FanDuel contrasted daily fantasy games with traditional season-long fantasy sports, which Schneiderman concedes are legal in New York. FanDuel argued that daily fantasy requires more skill than season-long games because all daily players choose from the entire universe of athletes rather than divvying up players in a draft. Less chance is involved, it argued, because factors such as weather reports, injuries and team motivation based on record are better known immediately before a day of real-life contests than they are for season-long players drafting months ahead of late-season games.

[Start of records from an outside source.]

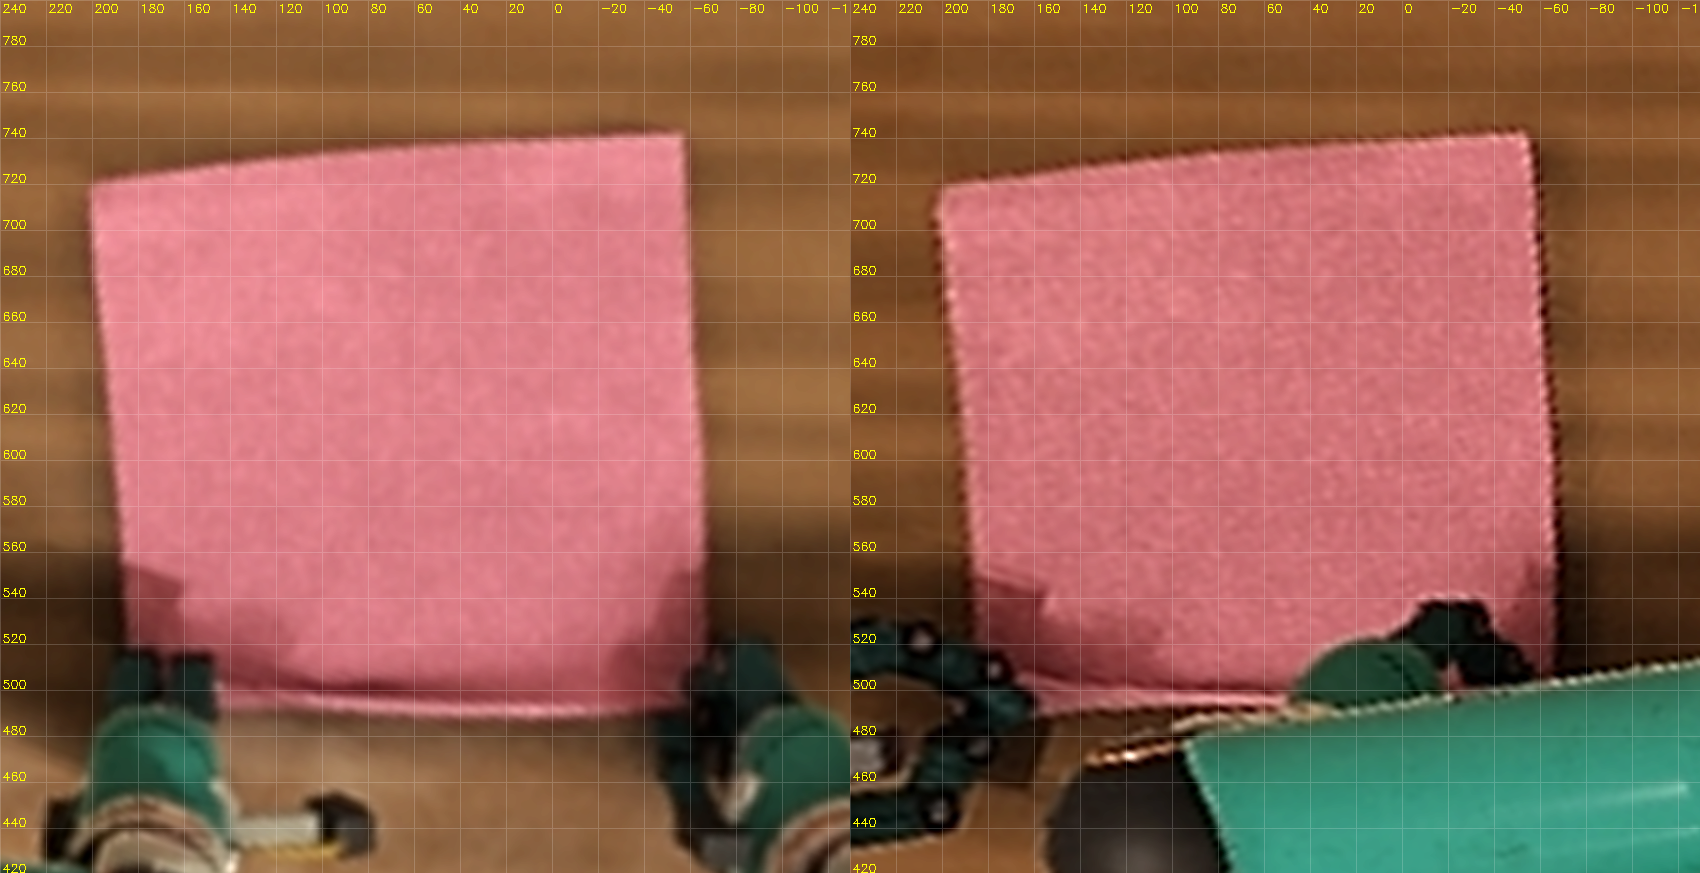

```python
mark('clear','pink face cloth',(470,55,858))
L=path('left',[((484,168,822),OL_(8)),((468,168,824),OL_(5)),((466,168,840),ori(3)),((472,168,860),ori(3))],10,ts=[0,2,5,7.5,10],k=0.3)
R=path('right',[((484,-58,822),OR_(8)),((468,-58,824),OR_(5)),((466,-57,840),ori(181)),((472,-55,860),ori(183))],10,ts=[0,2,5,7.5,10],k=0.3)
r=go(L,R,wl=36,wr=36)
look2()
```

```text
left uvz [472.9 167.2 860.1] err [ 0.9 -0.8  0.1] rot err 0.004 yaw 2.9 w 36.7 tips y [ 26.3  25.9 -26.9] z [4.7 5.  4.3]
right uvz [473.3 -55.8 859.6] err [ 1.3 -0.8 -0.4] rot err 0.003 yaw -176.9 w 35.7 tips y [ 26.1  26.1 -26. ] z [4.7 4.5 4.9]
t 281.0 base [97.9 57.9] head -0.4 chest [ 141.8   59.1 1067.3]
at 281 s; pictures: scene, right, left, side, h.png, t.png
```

Players’ fees for fantasy sports contests aren’t wagers, FanDuel argued, but instead are entry fees for preannounced prizes. Citing Humphrey v. Viacom, 2007 BL 38423 (D.N.J. 2007) decided under a similar New Jersey statute, FanDuel compared its contests to spelling bees, beauty contests or livestock exhibitions that charge fees and award prizes. This common law understanding, it argued, has also been codified in the federal Unlawful Internet Gambling Enforcement Act of 2006, 31 U.S.C. § 5361-5365.
DraftKings’s arguments closely track those made by FanDuel, but DraftKings additionally emphasized in briefing that daily fantasy companies have been operating in New York for years with no indication that the state thought they were operating illegally.
DraftKings also said that Schneiderman’s discussions of daily fantasy companies using gambling slang and engaging in similar marketing to gambling enterprises were distractions.
DraftKings’ attorney David Boies, a partner at Boies Schiller & Flexner LLP in New York, declined to predict in a Nov. 20 media briefing when Judge Mendez might rule on the parties’ interconnected motions.
Klein agreed that the court could rule at the hearing or may take the decision under advisement for an unknown period of time. In any case, the only certainty, Klein said, is that litigation over the injunction — let alone the merits of the case — won’t end with the hearing regardless of the result.
“Either way, I expect there’s going to be an immediate appeal,” Klein said.